11回 スターリンの独裁

●スターリン書記長、権力を握る
 さて、何かと有名なスターリンですが、初めから彼がレーニンの後継者として振る舞えたわけではありません。実は、レーニン葬式の時点では、それを取り仕切ったゼルジンスキーが共産党の中心的な人物でした。ところが、ゼルジンスキーはスターリンに比べ、党の仕事が苦手でした。そこで、スターリン書記長とモロトフ書記という2人のコンビが共産党を掌握することになります。そう、このモロトフという人物も、スターリン時代には欠かせない中心的な人物です。

 ところで、共産党と言えば中国を除けば、書記長がトップとなることが多いですが、なんで書記長がトップなのでしょう?
 書記というのは、当然元々は会議などで速記をする役目の人物です。ところが、そうすると重要な情報も握るようになります。そこで、これは重要なポストとなっていったわけです。スターリンが権力を握ったことから、共産党系ではトップや、それに継ぐ地位を書記長として定着したみたいです。ちなみに書記長以外のトップの役職には、委員長だとか、主席というポストがありますね。

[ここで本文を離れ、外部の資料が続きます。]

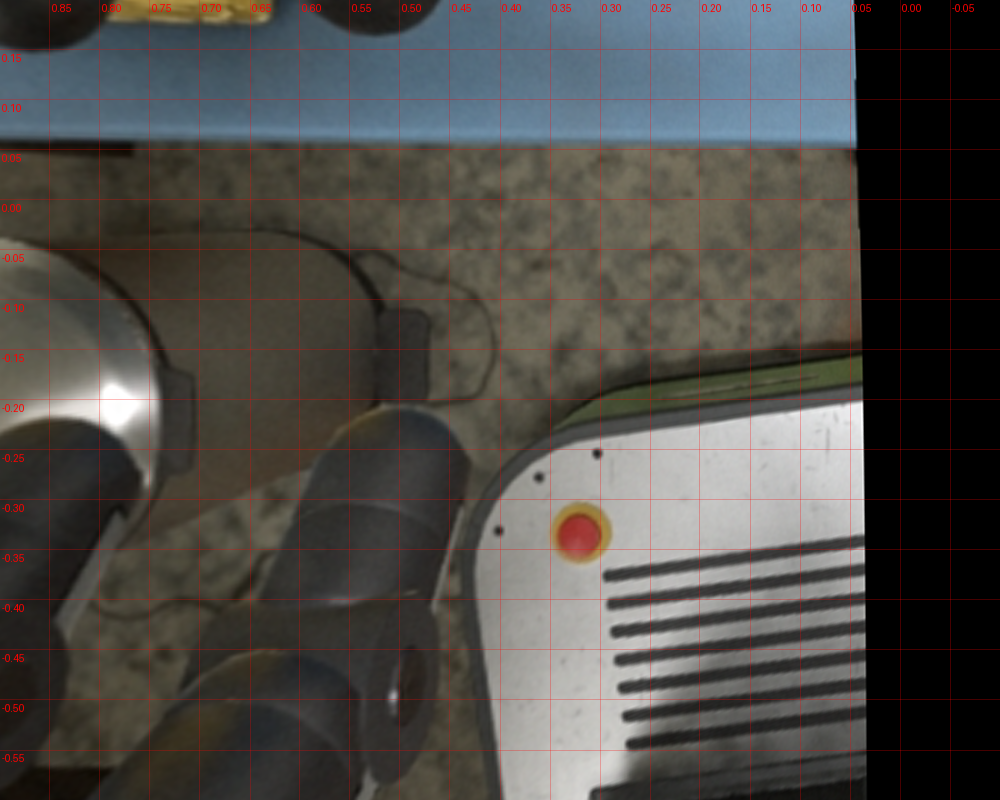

 で、スターリン。彼は、ロシア人ではなくグルジア人です。
 また、今も子孫はグルジアにいて、迫害を受けて問題になったこともあります。一方、閲覧者からの情報によりますと、じーさんそっくりの孫、エヴゲニー・ジュガシヴィリは政治活動をやってるそうです。あと生地のグルジアのゴリの街にはスターリン像と記念館があるそうです。

 さて、彼の略歴を紹介しておきましょう。
 スターリンは1912年、レーニンによって党幹部に登用された人物で、トロツキーなどの古参とは違い、基本的には十月革命以後に活躍します。民族問題人民委員部長として国内戦の指揮を執り、国家管理人民委員部長(労働者・農民監督人民委員部長)として活躍し、1922年に党書記長に。

 レーニンが死ぬと、最初はジノヴィエフ(1833〜1936年)、カーメネフ(1833〜1936年)とトロイカ(三人組)を作って、トロツキーに対抗。その後、三人とも追い出し、モロトフと共に党内で独裁体制を築きあげたのです。また、1930年にはスターリン反対派のルイコフ首相も追い出し、モロトフを首相に据え、ここに政府を完全掌握します。

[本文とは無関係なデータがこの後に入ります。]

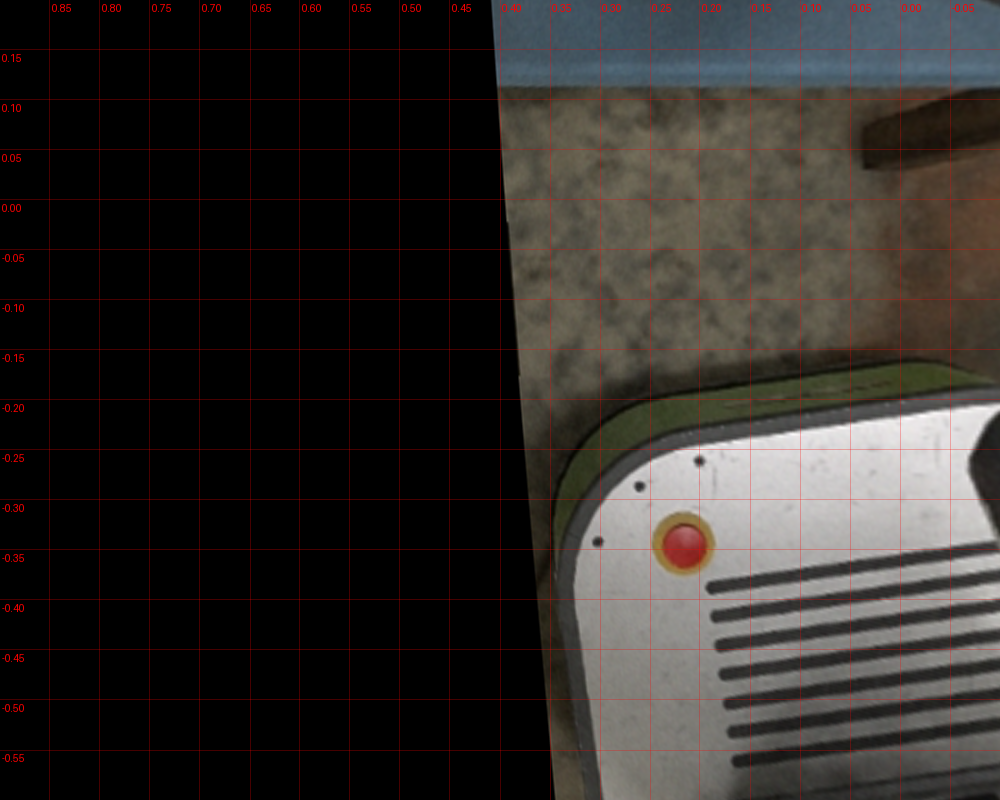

 なおトロツキーは、1929年に追放された後、スターリン批判を続けますが、亡命先のメキシコでスターリンの刺客に殺害されました。

●農民との戦争・第1次5カ年計画
 レーニンが最初やったように、スターリンも農民から穀物を強制調達をします。スターリンは、農業国ソ連を工業国にしたいと考えます。そこで策定されたのが、1928年〜1932年の第1次5カ年計画です。国内の工業化を第1目標に、あと、農村の集団化も目標でした。そのため、犠牲となったのが農民。で、1928年にスターリンは、生涯初めてにして最後の農村の視察にシベリアへ行きます。これが悪かった。さらにいっそう農民からの穀物調達が進められ、農業集団化計画も強力に推進。

 これは、コルホーズとして設営された土地に農民を送り込み、耕作させるもの。こうすることで、農民を遊ばせておかず、耕作をさせます。これに抵抗する農民はクラーク、つまり富農と名指しされ、次々と処刑。さらに、何百万人もの農民が土地をおわれてシベリアにおくられ死に追いやられます。一方、工業化の方は進み、折しもアメリカなどでは大不況。一方、順調に工業生産を続けているソ連の姿の宣伝(農民迫害の実態は知らず)に、すっかり欧米知識人は感化されてしまいました。

 しかしこれだけでは済みません。1933年には、ツケが回って大飢饉が発生。農業生産の上手い農民・専門家なんかは全部処刑されたり、追放された事も影響しています。ところが、モロトフ書記は農民が来年度用にもっている種子も取り上げればよいだろうと地方幹部を叱責します。結果、32〜33年の餓死者は500〜700万人にも及び、不謹慎ながら、この数字の前にはヒトラーのユダヤ人虐殺も、規模が小さく見えてしまいます。

 また、畜産分野でも1928〜33年の間に、牛や馬の頭数は半減、羊と山羊は3分の1になっています。

 ちなみに、第1次があるなら?第2次、第3次はどうでしょう?
 もちろん、計画経済であるソヴィエト連邦は、ずっと5年ごとに計画を行っています。第2次5カ年計画は比較的順調で、また農民が都市へ流れ労働者になっていきました。社会主義・労働者の国・ソ連の実現です。ただ、第3次5カ年計画はドイツと戦争を行ったので中断しています。また、第11次5カ年計画は81〜85年に実施されています。